|
|
Reportage
Son pilote avait fait preuve de prudence,
Fly Air le licencie
LE MONDE | 01.09.05 |
14h07 • Mis à jour le 01.09.05 | 15h17
ppliquer le principe de précaution peut-il
être un motif de licenciement ? Le commandant de bord Peter Thys a tout lieu de
le croire. La compagnie aérienne turque Fly Air l'a licencié, vendredi 26 août,
deux jours après qu'il eut "choisi la prudence", dit-il.
Mercredi 24 août, le commandant décide de revenir poser son A
300 d'urgence à Orly pour un problème électrique identifié quelques minutes
après le décollage. A 22 h 50, l'appareil est prêt à repartir, mais les quelque
230 passagers en partance pour Djerba ont peur de remonter à bord et passent
une nuit à l'hôtel.
Par un courrier, daté du 26 août et envoyé par fax à
l'intéressé, la Fly Air précise, laconiquement :" Vous n'avez pas suivi
les termes du contrat.

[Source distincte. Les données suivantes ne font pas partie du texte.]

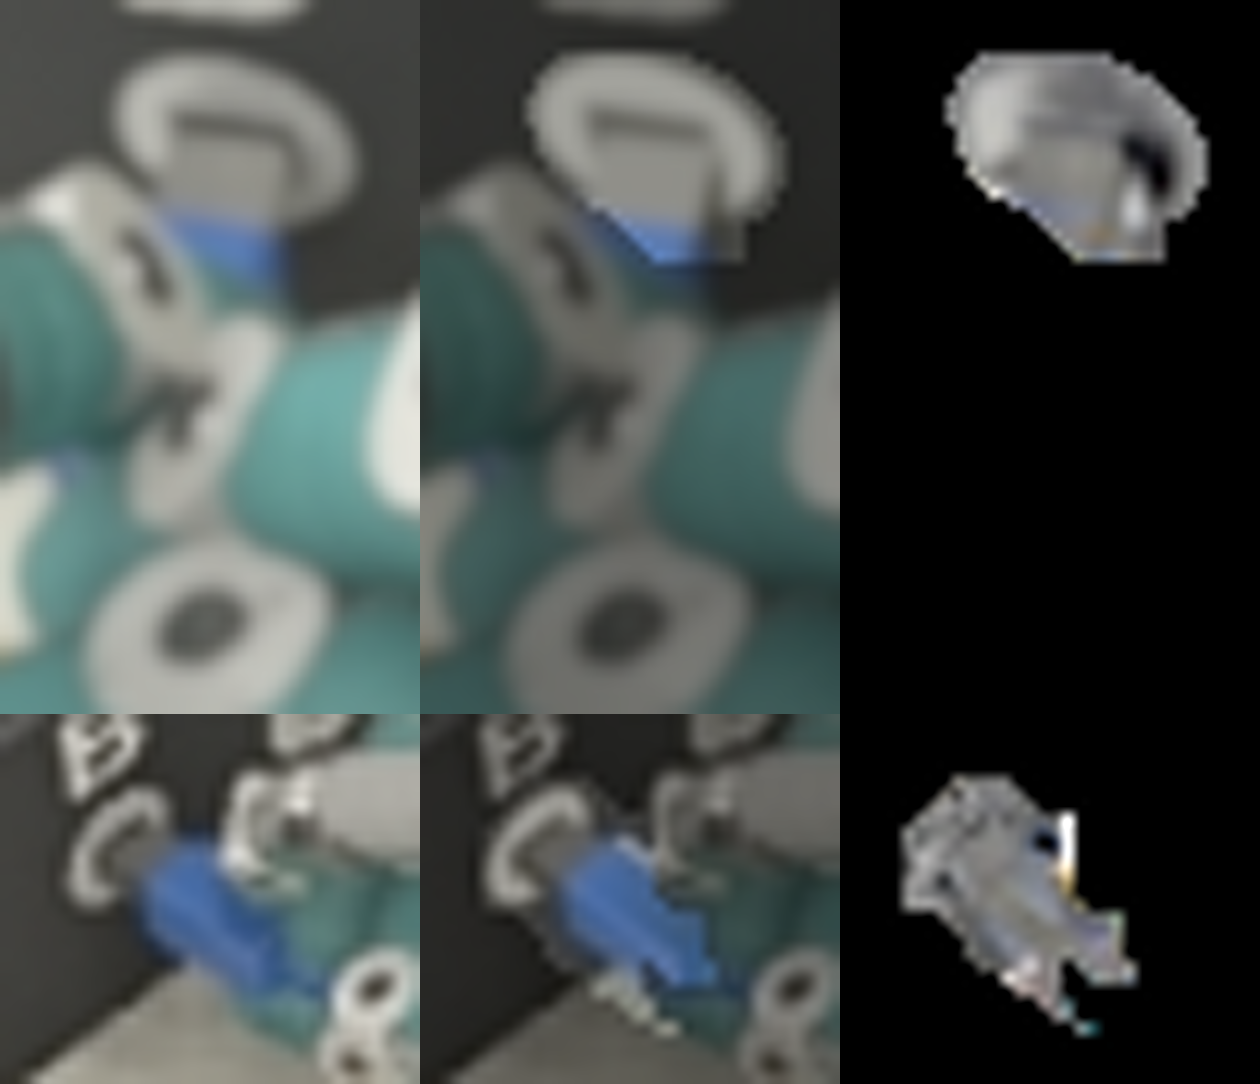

Vous n'avez pas suivi les procédures de la compagnie et
les devoirs assignés. Vous mettez la compagnie en difficulté financière."
M. Thys, lui, a une autre version. "Par téléphone, mon
employeur m'a dit que je posais toujours des problèmes",
explique-t-il. Il est vrai que sa réaction a déclenché pour la compagnie turque
une succession d'événements fâcheux. Dans la matinée du 25 août, les services
français de l'aviation civile inspectent l'appareil qui appartient à Fly Air
mais est affrété par la compagnie Karthago Airlines et décèlent une fuite de
carburant. L'avion sera immobilisé jusqu'au 26 août après-midi. Ces mêmes
agents français mettent Fly Air sous surveillance. Ils contrôlent par surprise,
le lendemain, un autre A 300 en provenance d'Antalya. Là encore, problème. Deux
pneus ne sont pas aux normes et certaines procédures d'exploitation ne sont pas
satisfaisantes. L'avion ne pourra repartir que le dimanche soir.
Le commandant de bord Thys a-t-il fait du zèle, le 24 août, en
revenant se poser à Orly ? "Une panne de générateur électrique ne
constitue pas un danger immédiat pour le vol, explique-t-il. Mais elle
m'aurait obligé à voler à plus basse altitude, ce qui consomme plus de
carburant. Je ne sais pas si j'en aurais eu assez jusqu'à Djerba en cas d'autre
aléa." "J'aurais fait la même chose", affirme, anonymement,
un commandant de bord, qui a volé 12 000 heures sur ce type d'appareil. "L'avion
est vieillissant. Cette panne n'était pas un 'no-go' [un problème qui
empêche l'avion de partir], mais c'est une décision de prudence."
Commandant de bord sur un avion, le A 300 B4, qui n'est plus
guère utilisé en Europe de l'Ouest, M. Thys est désormais un pilote nomade qui
propose ses services à de petites sociétés utilisant cet ancien modèle, comme
Fly Air.
Il rentre jeudi 1er septembre à Athènes, son lieu
d'attache, et ne compte pas en rester là. "La compagnie Fly Air évite
désormais la France avec mon ancien avion, qu'elle a fait atterrir dès lundi à
l'aéroport milanais de Malpesa", précise-t-il. L'ENAC, l'autorité de
l'aviation civile italienne, confirme que cet avion, immatriculé TC FLE, a bien
été autorisé à atterrir, lundi 29 août, à 15 h 30. Contactée, la compagnie Fly
Air n'a pas voulu répondre à nos questions.